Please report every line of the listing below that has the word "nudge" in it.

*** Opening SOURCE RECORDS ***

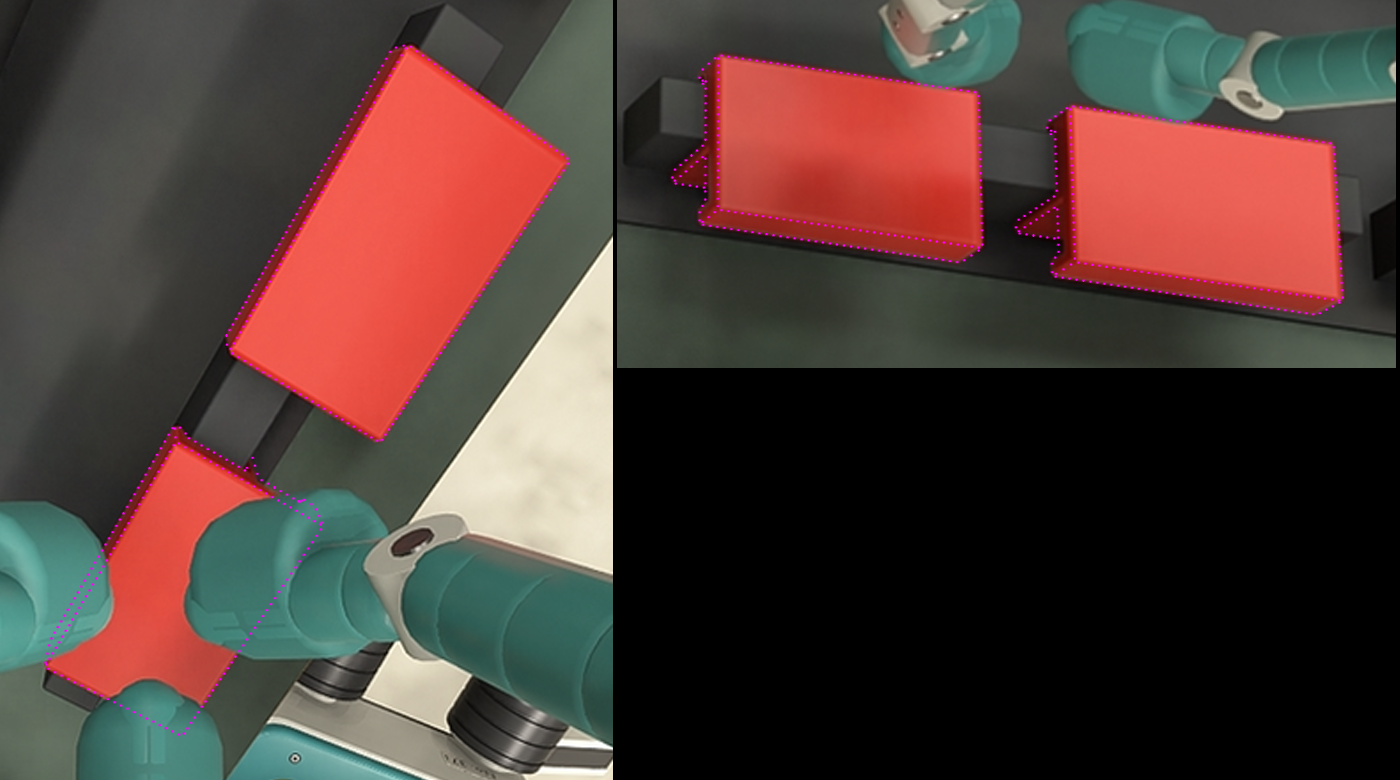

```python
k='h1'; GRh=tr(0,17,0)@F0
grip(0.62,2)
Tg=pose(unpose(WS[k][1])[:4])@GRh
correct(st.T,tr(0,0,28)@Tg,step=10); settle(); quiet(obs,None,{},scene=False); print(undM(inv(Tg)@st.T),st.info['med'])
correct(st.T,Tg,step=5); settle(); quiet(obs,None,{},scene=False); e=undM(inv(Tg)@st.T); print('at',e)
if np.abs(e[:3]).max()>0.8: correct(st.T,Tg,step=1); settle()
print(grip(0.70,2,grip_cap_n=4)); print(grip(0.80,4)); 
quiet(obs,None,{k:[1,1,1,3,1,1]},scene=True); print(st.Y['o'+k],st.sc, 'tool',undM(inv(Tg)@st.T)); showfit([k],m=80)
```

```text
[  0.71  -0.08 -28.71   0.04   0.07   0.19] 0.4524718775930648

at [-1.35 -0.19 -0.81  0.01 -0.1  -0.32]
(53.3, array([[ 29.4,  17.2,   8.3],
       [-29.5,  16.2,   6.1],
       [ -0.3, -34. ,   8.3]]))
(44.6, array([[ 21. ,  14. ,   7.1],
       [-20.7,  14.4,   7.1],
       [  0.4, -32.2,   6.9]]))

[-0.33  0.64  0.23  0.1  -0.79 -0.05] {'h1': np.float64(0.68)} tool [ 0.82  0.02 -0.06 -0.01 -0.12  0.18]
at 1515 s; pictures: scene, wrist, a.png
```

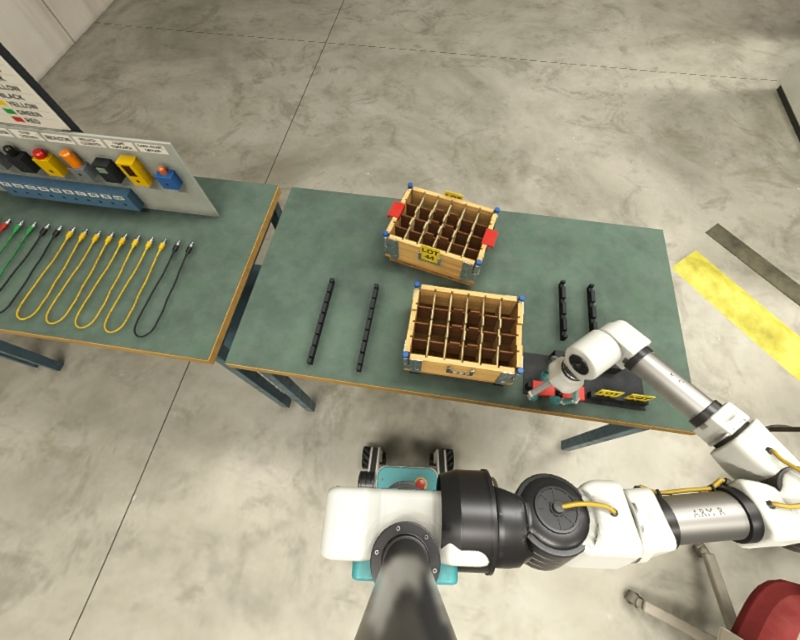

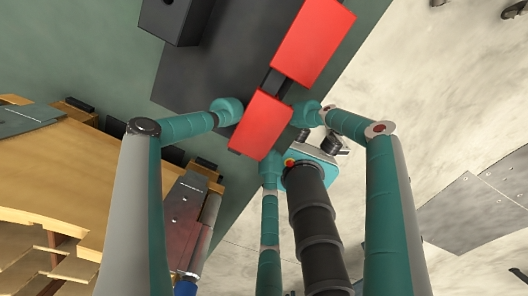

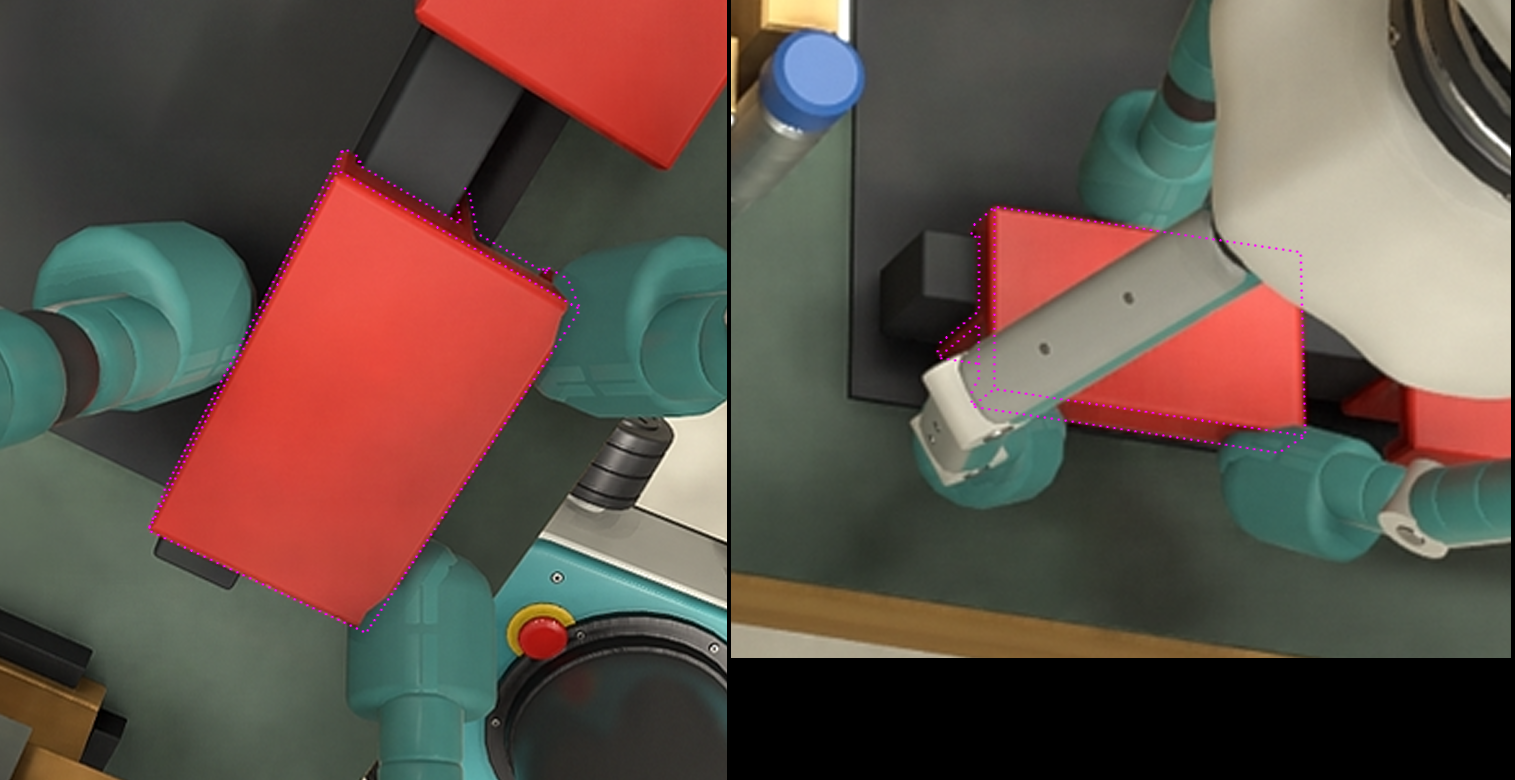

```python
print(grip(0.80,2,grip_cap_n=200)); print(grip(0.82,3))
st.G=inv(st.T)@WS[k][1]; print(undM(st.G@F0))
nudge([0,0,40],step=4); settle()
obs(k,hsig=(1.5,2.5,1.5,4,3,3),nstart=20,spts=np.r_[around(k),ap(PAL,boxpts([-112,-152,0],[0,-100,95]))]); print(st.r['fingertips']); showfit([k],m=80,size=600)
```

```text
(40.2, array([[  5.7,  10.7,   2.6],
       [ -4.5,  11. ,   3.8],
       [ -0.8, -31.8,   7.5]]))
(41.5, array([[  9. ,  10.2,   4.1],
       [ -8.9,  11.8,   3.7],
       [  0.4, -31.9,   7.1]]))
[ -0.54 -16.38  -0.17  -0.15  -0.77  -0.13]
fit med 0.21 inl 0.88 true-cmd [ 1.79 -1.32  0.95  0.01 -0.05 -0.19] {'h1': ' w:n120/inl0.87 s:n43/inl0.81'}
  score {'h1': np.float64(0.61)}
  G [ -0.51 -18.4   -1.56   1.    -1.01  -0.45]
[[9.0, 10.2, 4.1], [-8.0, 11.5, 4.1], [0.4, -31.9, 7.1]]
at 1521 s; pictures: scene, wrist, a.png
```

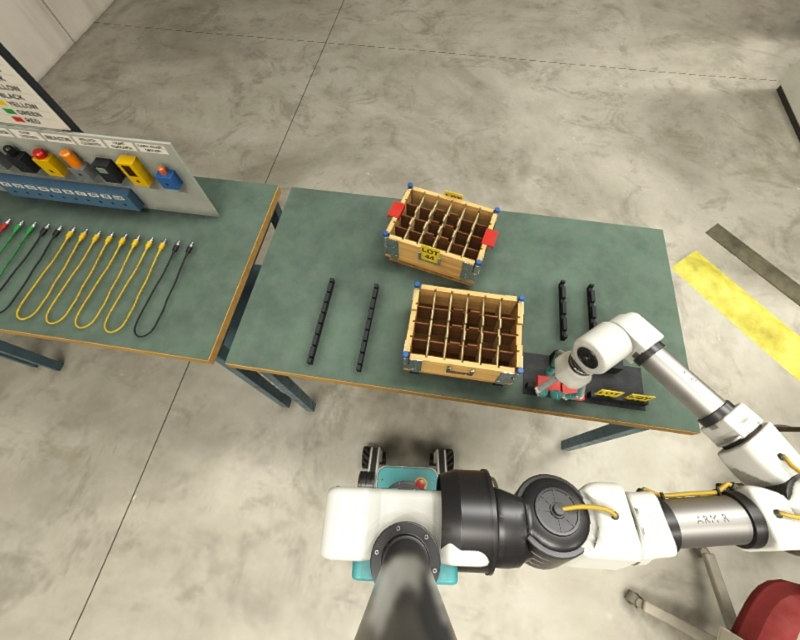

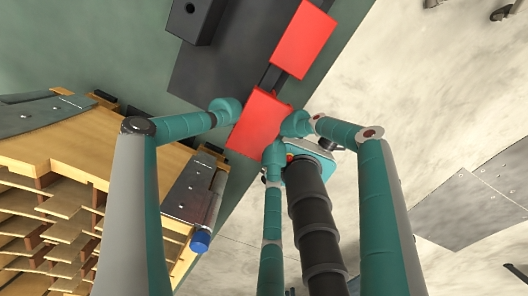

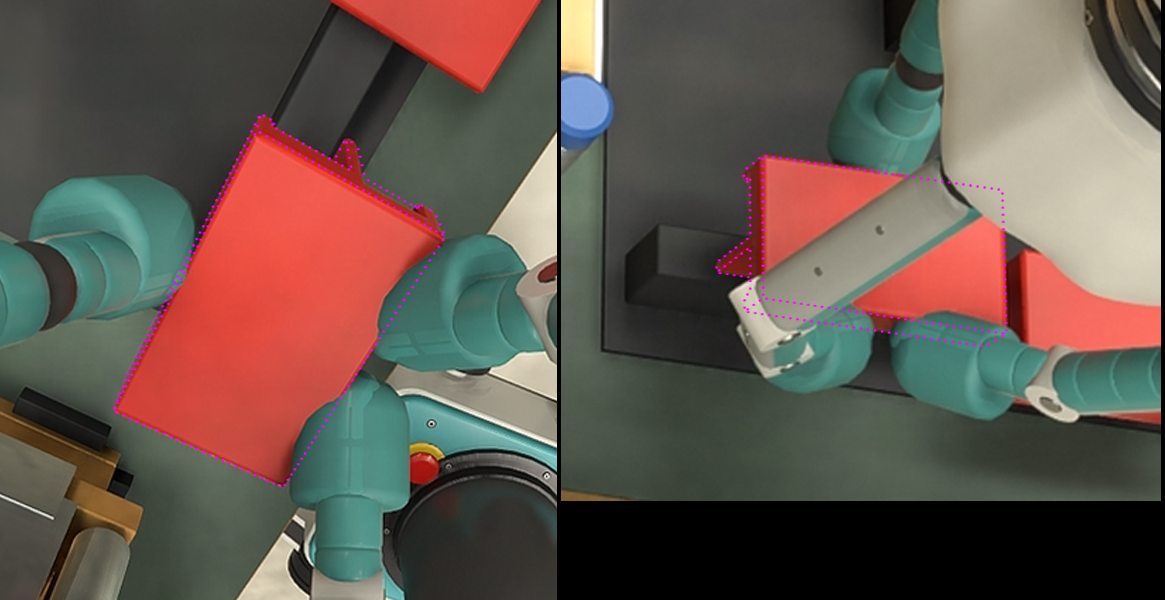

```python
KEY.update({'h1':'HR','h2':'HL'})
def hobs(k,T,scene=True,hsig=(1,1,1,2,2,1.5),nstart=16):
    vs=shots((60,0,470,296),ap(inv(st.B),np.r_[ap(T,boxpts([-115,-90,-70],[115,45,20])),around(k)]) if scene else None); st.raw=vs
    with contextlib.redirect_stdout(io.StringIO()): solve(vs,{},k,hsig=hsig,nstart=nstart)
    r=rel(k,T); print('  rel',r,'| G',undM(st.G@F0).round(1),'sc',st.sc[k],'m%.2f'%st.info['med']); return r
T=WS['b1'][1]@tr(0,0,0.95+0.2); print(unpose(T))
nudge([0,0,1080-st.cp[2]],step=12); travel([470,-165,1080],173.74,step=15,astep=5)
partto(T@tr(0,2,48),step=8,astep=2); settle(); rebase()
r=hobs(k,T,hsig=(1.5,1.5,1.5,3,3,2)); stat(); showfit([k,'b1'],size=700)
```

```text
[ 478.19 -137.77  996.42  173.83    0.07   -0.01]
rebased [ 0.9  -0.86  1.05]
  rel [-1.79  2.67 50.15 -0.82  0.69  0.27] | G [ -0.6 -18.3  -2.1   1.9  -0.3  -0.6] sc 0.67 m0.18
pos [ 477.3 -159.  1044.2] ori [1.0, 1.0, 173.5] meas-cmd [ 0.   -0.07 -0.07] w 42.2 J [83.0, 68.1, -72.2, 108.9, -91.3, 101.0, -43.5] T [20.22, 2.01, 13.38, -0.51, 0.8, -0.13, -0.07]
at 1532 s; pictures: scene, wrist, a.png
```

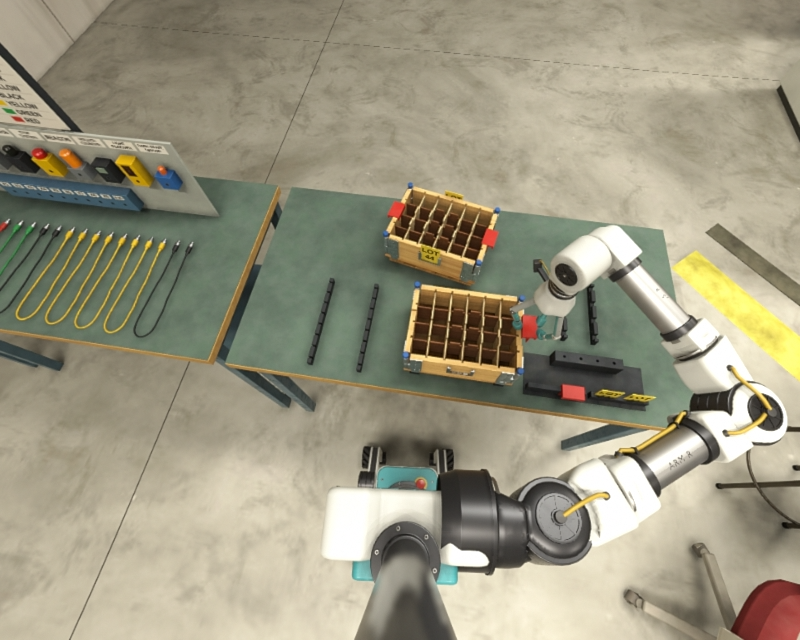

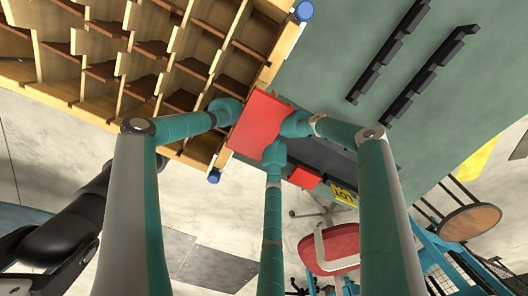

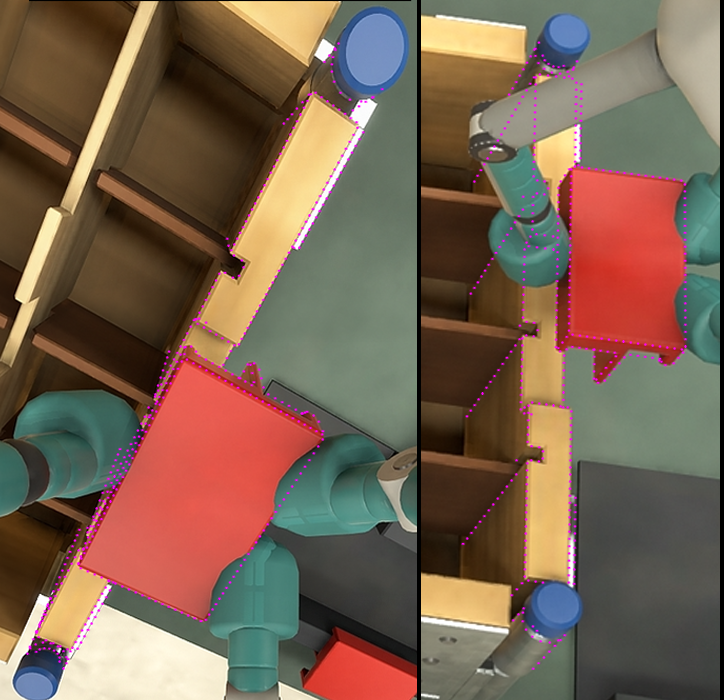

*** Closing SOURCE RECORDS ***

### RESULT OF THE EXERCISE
nudge([0,0,40],step=4); settle()
nudge([0,0,1080-st.cp[2]],step=12); travel([470,-165,1080],173.74,step=15,astep=5)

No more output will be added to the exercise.